Scott Group from Wolfe Research questioned the sustainability of current volume and yield growth. Brie Carere attributed the results to disciplined execution in B2B and B2C, stating, “We feel great about this quarter. We do acknowledge that this is an anomaly in the market.”

David Vernon from Bernstein asked about the healthcare and Amazon impacts. Carere confirmed “the majority of the health care” is in domestic priority, while Amazon’s contribution “is not material in this quarter.”

Sentiment Analysis

Analysts focused on the sustainability of growth, margin expansion, and cost controls, with a tone that was generally positive but probing for potential risks and headwinds. Management maintained a confident and optimistic tone in prepared remarks, frequently thanking teams and noting structural improvements. During Q&A, executives provided detailed, sometimes defensive, explanations—especially regarding freight separation costs and the MD-11 impact.

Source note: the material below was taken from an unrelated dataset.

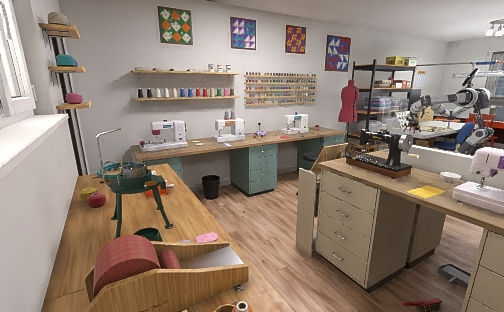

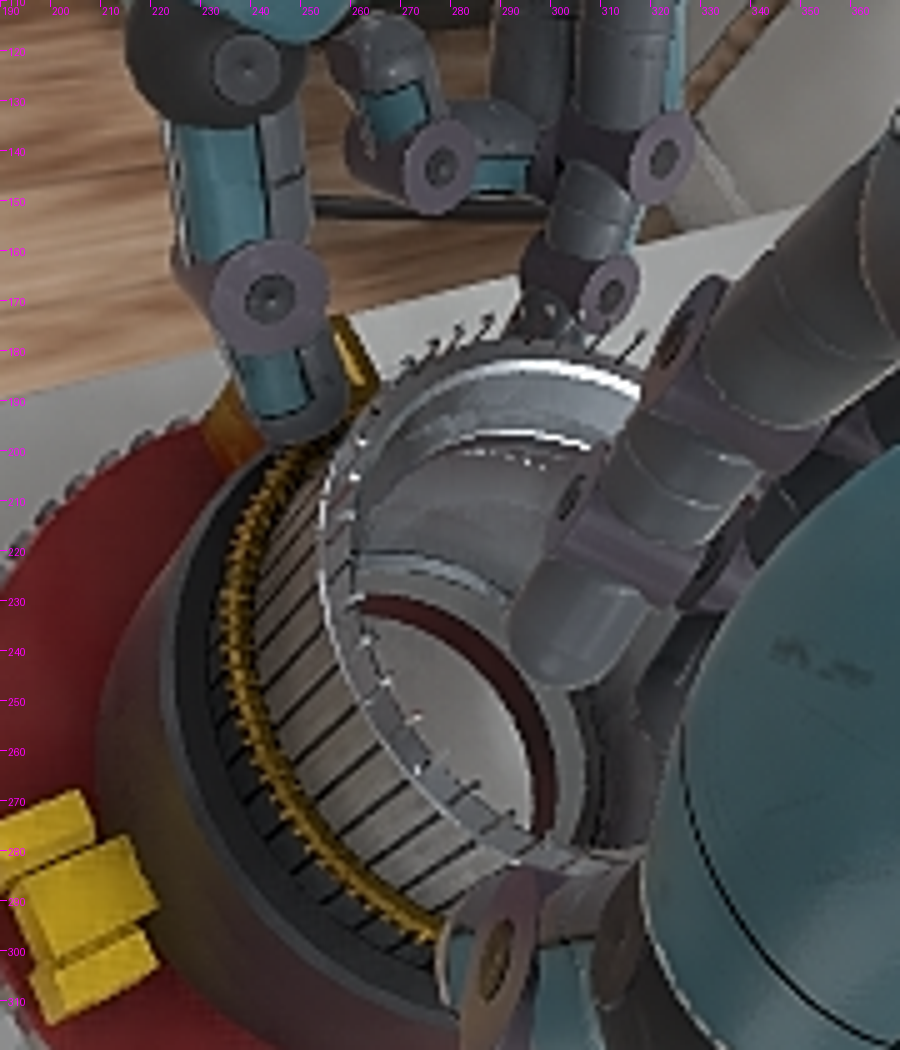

Compared to the previous quarter, management exhibited increased confidence, particularly when highlighting permanent operational changes and strategic momentum, while analysts maintained their cautious optimism.

Quarter-over-Quarter Comparison

The current quarter saw a raised EPS and revenue outlook versus the previous quarter, with FEC segment performance and B2B revenue growth emphasized as key drivers. Management’s tone shifted to greater confidence, frequently referencing “permanent changes” in peak profitability and structural transformation. The previous quarter focused more on resilience amid headwinds.

Analysts in both quarters were focused on the trajectory of B2B growth, margin sustainability, and cost savings, but questions this quarter more frequently targeted the sustainability of new profitability baselines. Significant changes include increased guidance for both EPS and revenue, broader deployment of Network 2.0, ongoing cost control, and explicit discussion of spin-off related expenses for FedEx Freight.

Risks and Concerns

Ongoing headwinds from “changing global trade policies, a challenging LTL demand environment and the grounding of our MD-11 fleet” were cited by management. The Middle East conflict was described as a “modest headwind,” with close monitoring in place and operational contingencies implemented.

Management noted “higher variable incentive compensation,” separation-related expenses for the FedEx Freight spin-off, and higher interest costs as anticipated Q4 headwinds. Analysts expressed concern over LTL market softness, separation costs, and how sustainable new operational efficiencies might be if macro conditions change.

Final Takeaway

FedEx management emphasized that Q3 delivered record profitability and robust growth, supported by disciplined execution, ongoing transformation, and strategic focus on high-margin B2B verticals. Operational changes, deeper integration of data and technology, and cost controls have established a new baseline for earnings, enabling the company to raise its full-year outlook as it advances toward the FedEx Freight spin-off and executes its Network 2.0 transformation.